Here's what happened: The community development association that hosts Samia's site discovered that many students in the area couldn't read or write, despite being enrolled in school. In response, they organized a special training program in literacy tutoring skills.
The association approached the project's Big Sisters, and 18 of them participated in the training. Next, the girls volunteered in a local literacy initiative. Together, they taught reading and writing to 200 kids! A pre- and post- evaluation of the children’s reading skills showed an average improvement of 60%.
It felt good to hear this, knowing that literacy has a huge positive impact on a child's life chances. Not only that, but the Valuable Girl Project had benefited not just one girl, Samia, but an entire community.
I love that the Valuable Girl Project's effects are beginning to radiate outward, from individual lives to communities.

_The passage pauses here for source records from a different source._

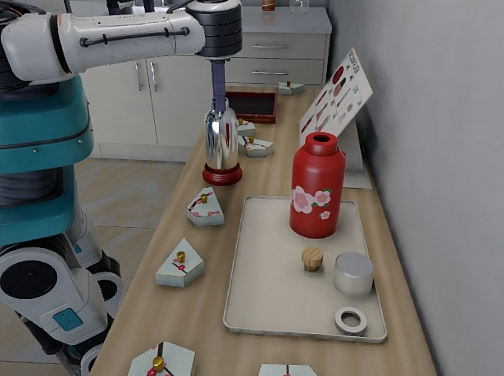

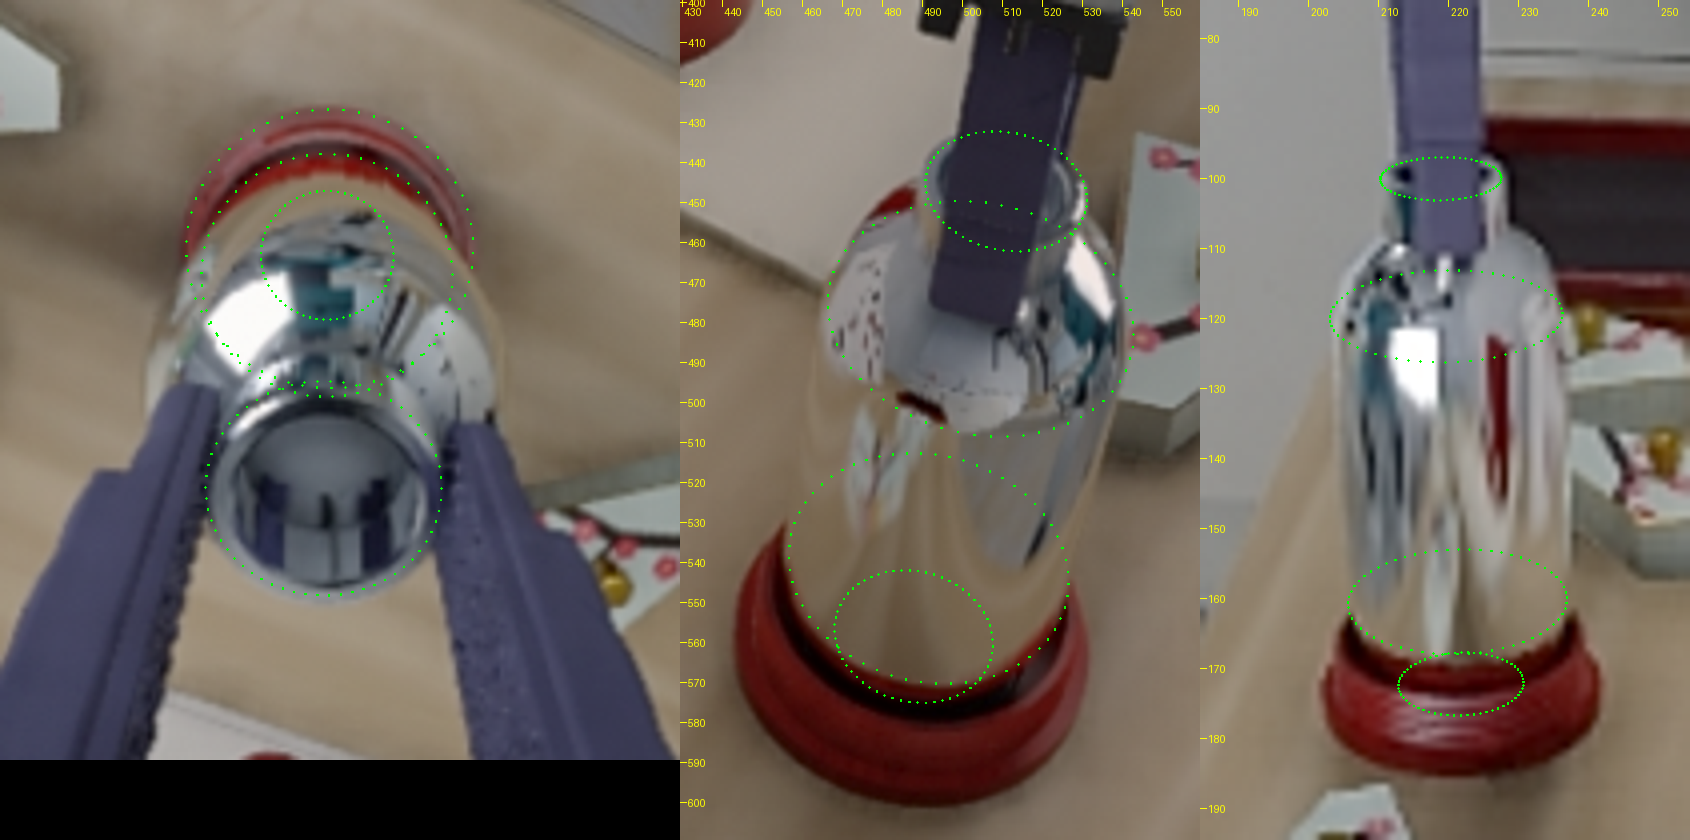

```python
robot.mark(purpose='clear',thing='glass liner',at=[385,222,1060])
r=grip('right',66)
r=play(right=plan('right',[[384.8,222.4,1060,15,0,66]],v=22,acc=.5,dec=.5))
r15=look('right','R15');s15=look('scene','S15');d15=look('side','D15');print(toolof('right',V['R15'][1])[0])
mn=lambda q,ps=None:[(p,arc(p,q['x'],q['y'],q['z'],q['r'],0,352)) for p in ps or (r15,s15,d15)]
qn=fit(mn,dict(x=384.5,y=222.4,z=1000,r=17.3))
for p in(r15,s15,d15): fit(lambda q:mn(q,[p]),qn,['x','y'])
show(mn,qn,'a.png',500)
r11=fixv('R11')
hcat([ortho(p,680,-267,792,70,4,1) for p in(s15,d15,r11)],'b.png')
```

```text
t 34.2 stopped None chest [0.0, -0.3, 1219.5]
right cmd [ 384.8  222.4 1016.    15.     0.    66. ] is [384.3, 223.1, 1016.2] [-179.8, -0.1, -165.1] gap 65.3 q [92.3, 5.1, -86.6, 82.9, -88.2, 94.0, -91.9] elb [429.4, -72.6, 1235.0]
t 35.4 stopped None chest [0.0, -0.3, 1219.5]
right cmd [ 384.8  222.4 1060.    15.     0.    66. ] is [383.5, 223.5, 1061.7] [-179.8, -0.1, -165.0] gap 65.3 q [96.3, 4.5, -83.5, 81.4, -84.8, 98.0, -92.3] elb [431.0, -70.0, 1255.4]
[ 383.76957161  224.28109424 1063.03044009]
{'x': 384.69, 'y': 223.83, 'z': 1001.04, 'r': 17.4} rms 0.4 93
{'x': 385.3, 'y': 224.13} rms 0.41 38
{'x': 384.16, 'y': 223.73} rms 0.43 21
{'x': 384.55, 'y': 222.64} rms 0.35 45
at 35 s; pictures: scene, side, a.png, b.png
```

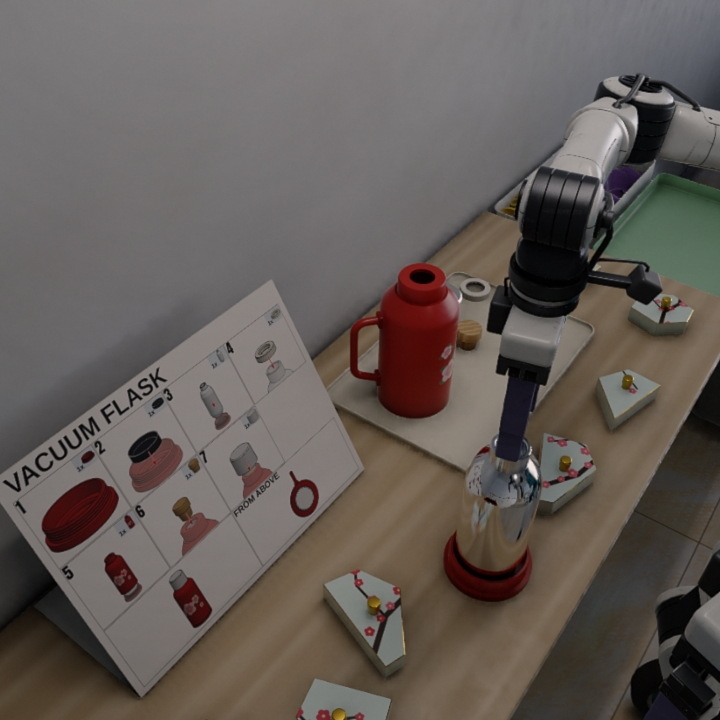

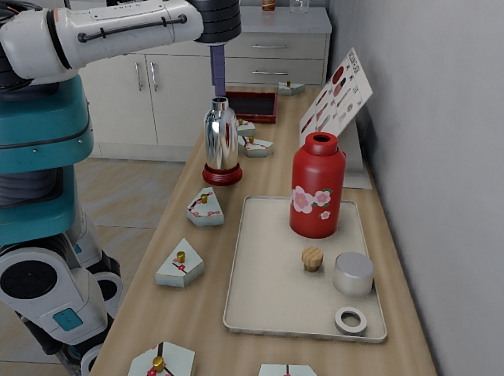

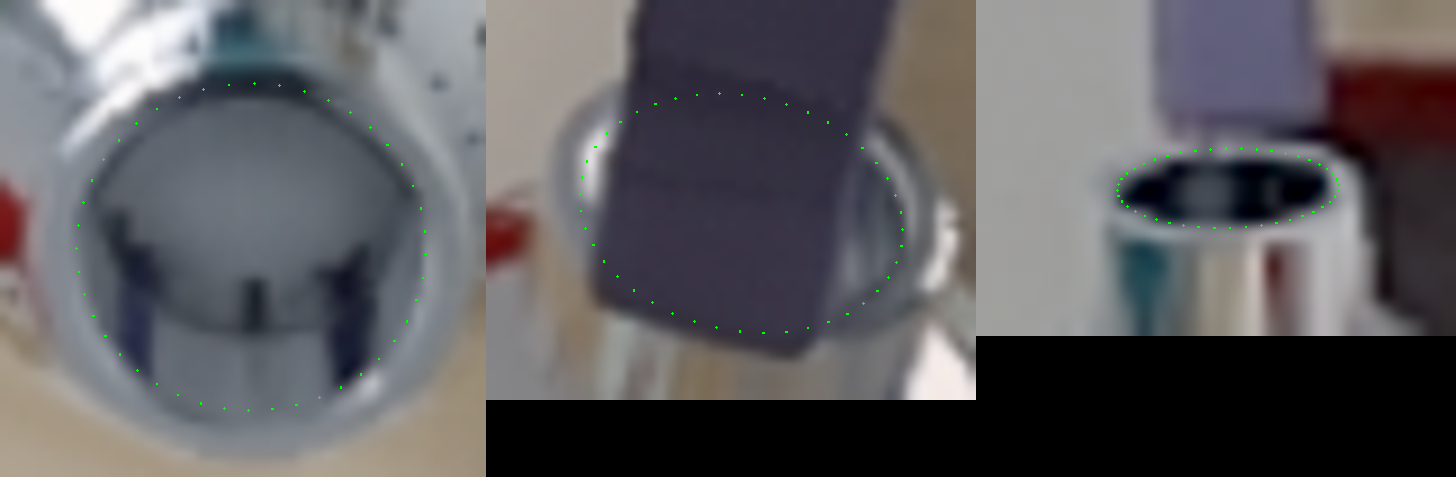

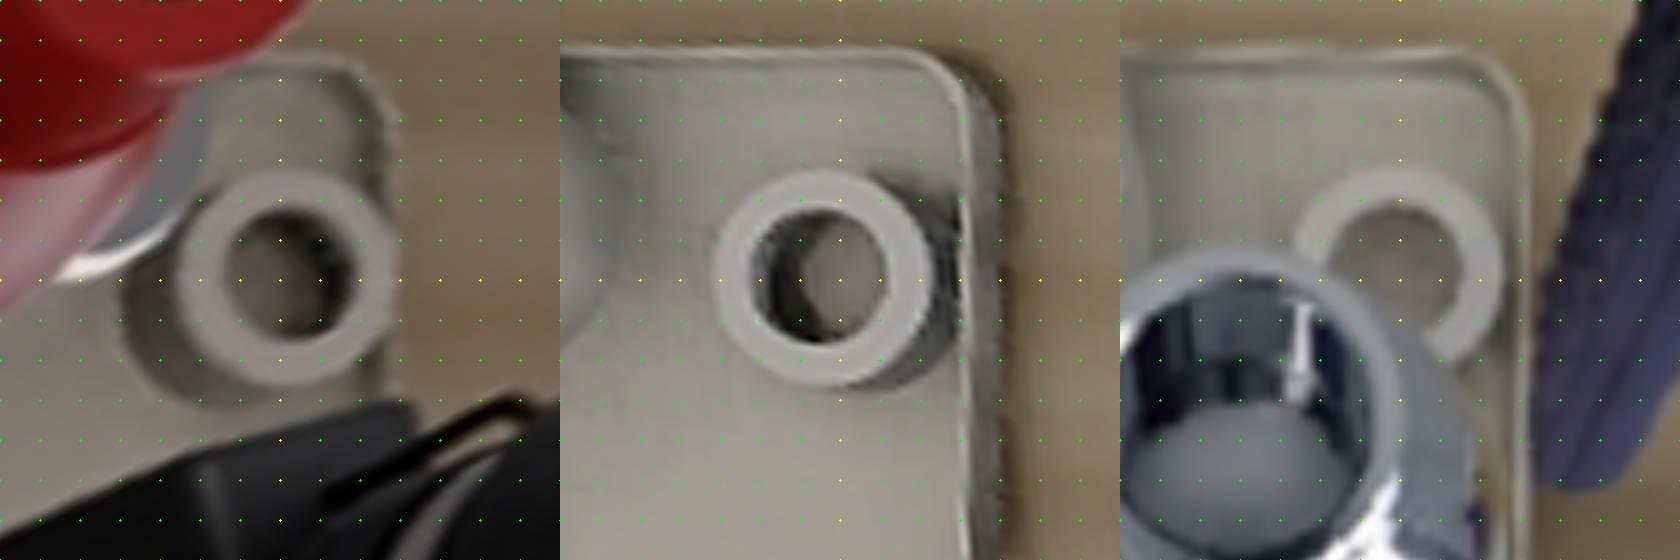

That's the power of education and respect. When we give them to girls, they shine!
It’s a muggy day in Matay, but no one hesitates to hug and crowd together for a photo. Here in Middle Egypt, girls and young women are used to the heat. It’s just another challenge for these participants in the Valuable Girl Project, like coping with run-down schools, making ends meet in a tough economy, and making their voices heard in a male-run society.
Only a few of these challenges are familiar to today‘s visitors to this Valuable Girl site — they’re volunteers from abroad, here in Egypt to take part in Coptic Orphans’ Serve to Learn program. They‘re spending three weeks teaching English to kids in Matay, and they may have gotten used to sweltering heat. But because they’re from places where the schools are more functional, the economy more developed, and patriarchy less pronounced, it’s harder to familiarize them with what it’s like to be a girl in Egypt.
Nevertheless, the two project coordinators, Sawsan and Doaa, do their best. There are smiles on both sides as their description unfolds of the Valuable Girl Project. In Port Said, Matay, Armant, Sohag and Luxor, the volunteers learn, 142 Little Sisters and 142 Big Sisters meet twice a week. The older sister mentors the younger one in schoolwork and life skills; the coordinators teach them the value of teamwork, creativity, planning, and accepting others. Many times, the Big-Little Sister relationships are Christian-Muslim, offering an important bridge between people whose paths might not otherwise cross.
The Valuable Girl Project participants, in turn, find out what brings this gaggle of foreigners to Egypt. They hear how the volunteers are lured from around the world by the chance to see the real Egypt, form close relationships with Egyptian children, and be transformed by their love. They learn how the volunteers are inspired by the kids, even as they teach a love of learning with fun educational activities.
The most interesting thing about today’s encounter is how it reflects the fruition of three projects. The Serve to Learn volunteers have also been meeting the mothers of the fatherless children served by Coptic Orphans. It’s precisely because of those mothers that the Valuable Girl Project exists.
The story is this: The more Coptic Orphans staff got engaged with the orphans’ families, the more they began to see a really striking trend. Mothers were dying — denying themselves medical care — because they felt valueless and were using what little money they had to meet their children’s needs. But of course, a healthy child requires a healthy mother. Stopping this destructive cycle seemed desperately important, so a decade ago the Valuable Girl Project was founded.
Since that time, the Valuable Girl Project has been working with girls to ensure they stay in school, believe in themselves, and become healthy mothers.
So now the Serve to Learn volunteers have the full story: from the fatherless children they’ve met, to their mothers, to the young women that the Valuable Girl Project aspires to put on a different path. It’s a path that’s heavy on studying, and soon the girls head back inside to continue learning together. Meanwhile, the volunteers are back on the road to the school where they teach their kids. Education, education, education — that’s the key.